Supreme Court rules against undocumented immigrant seeking lawful residency

Supreme Court: No green card for TPS holders after illegal entry

The Supreme Court ruled Monday that up to 400,000 immigrants who gained temporary protected status but came here illegally won't be able to get green cards - with liberal Justice Elana Kagan such status 'does not come with an admission ticket'.

In her ruling, Kagan wrote that lawful permanent residency requires "admission" into the us, which the court defined as "the lawful entry of the alien into the United States after inspection and authorization by an immigration officer".

More than 400,000 immigrants now live in the USA under TPS.

Sanchez successfully challenged his denial in federal court when a judge ruled that Sanchez's TPS status effectively granted him lawful admission to the U.S. But a federal appeals court overturned that ruling, prompting Sanchez's unsuccessful appeal to the Supreme Court.

The court held that the lawful entry requirement is not dropped even if a person is later granted temporary protected status (TPS) due to humanitarian crises in their home country arising from war or other disasters.

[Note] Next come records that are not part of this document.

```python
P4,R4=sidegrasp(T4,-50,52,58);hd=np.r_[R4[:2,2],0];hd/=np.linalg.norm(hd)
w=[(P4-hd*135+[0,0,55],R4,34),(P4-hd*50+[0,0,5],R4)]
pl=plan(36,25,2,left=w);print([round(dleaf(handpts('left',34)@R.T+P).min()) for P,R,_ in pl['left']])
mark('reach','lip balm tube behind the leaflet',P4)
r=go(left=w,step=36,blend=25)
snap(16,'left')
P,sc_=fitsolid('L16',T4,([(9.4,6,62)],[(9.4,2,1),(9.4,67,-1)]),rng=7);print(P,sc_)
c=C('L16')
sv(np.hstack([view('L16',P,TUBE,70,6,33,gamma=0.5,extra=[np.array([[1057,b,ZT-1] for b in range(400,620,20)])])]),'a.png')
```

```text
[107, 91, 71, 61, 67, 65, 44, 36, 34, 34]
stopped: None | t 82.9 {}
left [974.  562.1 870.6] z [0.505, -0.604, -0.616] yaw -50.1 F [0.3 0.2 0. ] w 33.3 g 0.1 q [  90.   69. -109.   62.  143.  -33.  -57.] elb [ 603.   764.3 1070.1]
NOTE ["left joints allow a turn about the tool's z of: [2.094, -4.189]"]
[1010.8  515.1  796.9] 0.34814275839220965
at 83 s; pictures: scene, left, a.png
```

Justice Elena Kagan, appointed to the court by former President Obama, wrote in a 9-0 decision that a "TPS recipient who entered the United States unlawfully is not eligible ... for [lawful permanent resident] status merely by dint of his TPS".

Kagan wrote that they were not. "He therefore can not become a permanent resident of this country".

Jose Santos Sanchez, an illegal alien from El Salvador, came to the US illegally in 1997.

"Petitioner Jose Santos Sanchez entered this country unlawfully from El Salvador". But as earlier described, §1255 requires a [lawful permanent resident] applicant like Sanchez to have entered the country "lawful [ly]," with "inspection" - that is, to have been admitted. After a series of earthquakes in 2001, the United States designated El Salvador as covered under the Temporary Protected Status program. Later, in 2001, the two were granted Temporary Protected Status in the USA after El Salvador was rocked by devastating earthquakes.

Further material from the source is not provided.